Mendoza School of Business

Award-winning doctoral dissertation links marketing interventions to social outcomes

Published: February 11, 2021 / Author: Carol Elliott



building shot of Mendoza College of Business from the front

University of Notre Dame marketing professor Yixing Chen received the 2020 John A. Howard/AMA Doctoral Dissertation Award in recognition of the excellence of his doctoral dissertation, “Linking Marketing to Social and Economic Outcomes: The Case of Cancer Prevention and K-12 Education.”

The American Marketing Association Foundation sponsored the annual award as part of its effort to recognize individual marketers who are making an impact in the marketing profession and community. Eligible candidates included graduates who completed their doctoral degrees in marketing and consumer behavior-related topics between Oct. 1, 2019, and Sept. 30, 2020 in any part of the world.

headshot

Yixing Chen

A team of reviewers judged the research entries based on originality, the value of the findings to practitioners and to the field of marketing, conceptual and methodological rigor, and other criteria. Chen will be recognized for the award, which was announced in January, during the AMA Winter Academic Conference in February.

Chen is an assistant professor of marketing at Notre Dame’s Mendoza College of Business and a faculty affiliate of the Harper Cancer Research Institute and the Eck Institute for Global Health. He studies the social impact of marketing interventions. His research interests also include quantifying the return on investment in the context of digital markets such as social media.

Chen’s award-winning dissertation included two essays that sought to measure and improve the effectiveness of marketing spending for school districts and health care institutions. In his first essay, “Investigating the Academic Performance and Disciplinary Consequences of School District Internet Access,” Chen quantified the payoffs of a school district’s spending on internet access and examined whether home internet access makes this institutional spending more effective.

His conclusion was a “cautious yes;” increased spending did raise test scores. He also found that the academic gain was greater for schools in counties with better access to high-speed internet at home. However, Chen discovered a downside in that the number of disciplinary problems also increased as internet access spending increases.

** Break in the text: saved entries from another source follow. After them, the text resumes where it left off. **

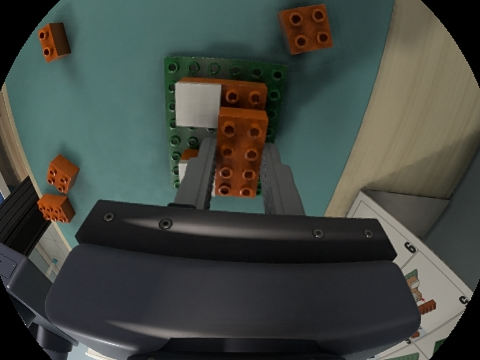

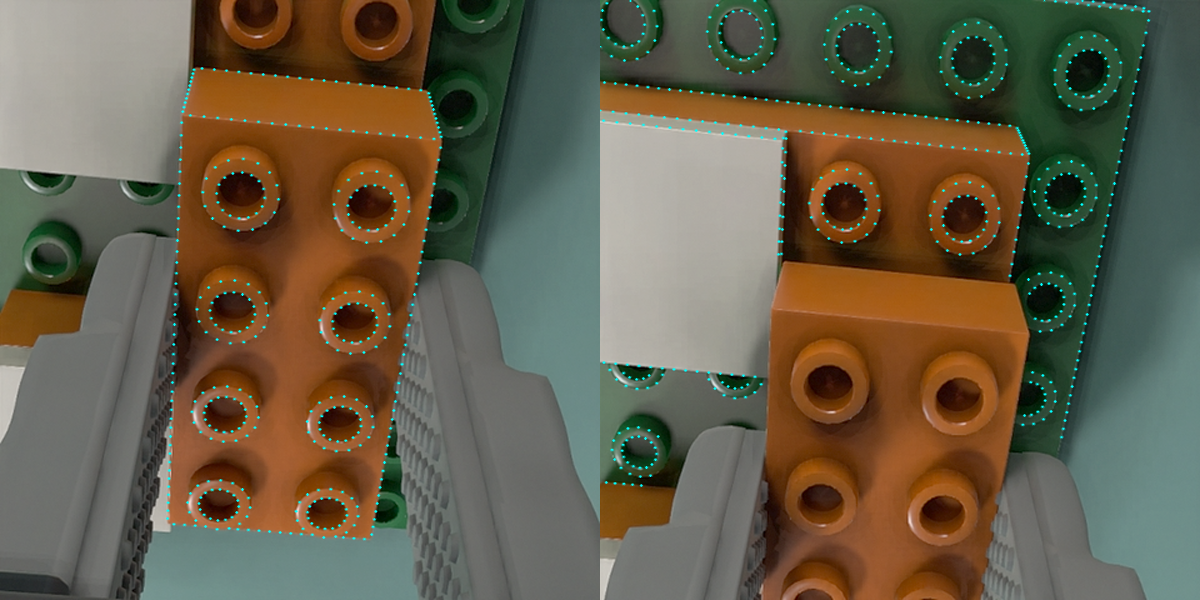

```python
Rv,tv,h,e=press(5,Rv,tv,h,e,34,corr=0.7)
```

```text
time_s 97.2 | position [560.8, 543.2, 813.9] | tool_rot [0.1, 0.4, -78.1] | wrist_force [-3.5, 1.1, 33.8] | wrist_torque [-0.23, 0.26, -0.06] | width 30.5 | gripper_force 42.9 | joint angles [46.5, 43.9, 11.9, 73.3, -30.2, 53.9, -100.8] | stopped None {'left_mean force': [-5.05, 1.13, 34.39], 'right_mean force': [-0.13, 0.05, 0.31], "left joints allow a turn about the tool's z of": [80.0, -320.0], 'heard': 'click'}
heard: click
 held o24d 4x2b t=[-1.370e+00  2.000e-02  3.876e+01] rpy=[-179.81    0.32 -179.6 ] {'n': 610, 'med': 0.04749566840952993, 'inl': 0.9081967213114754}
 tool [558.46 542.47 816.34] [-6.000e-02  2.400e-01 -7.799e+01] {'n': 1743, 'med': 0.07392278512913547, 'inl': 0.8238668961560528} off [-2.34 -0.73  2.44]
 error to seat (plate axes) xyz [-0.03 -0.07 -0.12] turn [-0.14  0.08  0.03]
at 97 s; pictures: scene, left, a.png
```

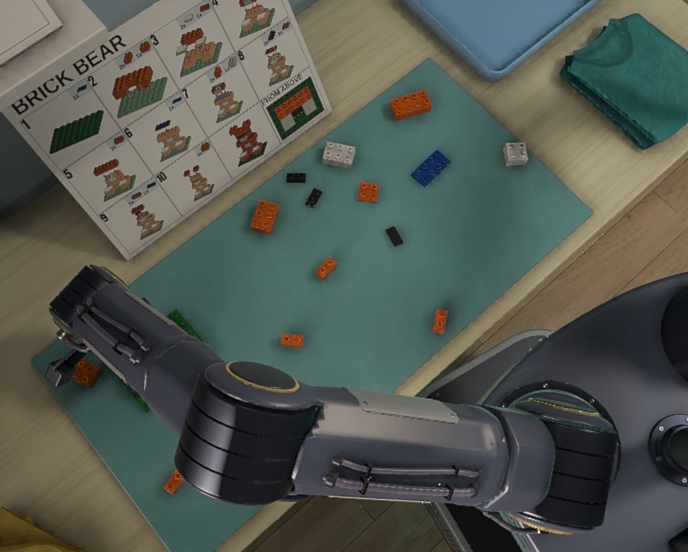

Overall, for a school district, a one-standard-deviation increase in annual internet access spending produced the financial gain of approximately $820,000 to $1.8 million and disciplinary losses of $25,800 to $53,440.

In his second essay sponsored by the National Institutes of Health, “Improving Cancer Outreach Effectiveness Through Targeting and Economic Assessments: Insights from a Randomized Field Experiment,” Chen examined investigates how health-care institutions should design outreach programs to boost liver cancer screening rates while saving more money for the health care system. Currently, organizations often launch outreach programs as “one size fits all” campaigns. Chen looked at whether screening rates could be improved through varying the outreach communications according to the patient profile. He showed that a personalized outreach program can simultaneously improve screening rates by up to 24 percentage points and the return on outreach program by up to 96%.

Chen’s research has appeared in the Journal of Marketing and the Journal of Marketing Research. In addition to receiving the John A. Howard/AMA Doctoral Dissertation Award, he was a finalist for the Journal of Marketing MSI/H. Paul Root Award. At Notre Dame, he teaches marketing analytics at the undergraduate and graduate level. He earned his Ph.D. in Business Administration (Marketing) from the Texas A&M University’s Mays Business School.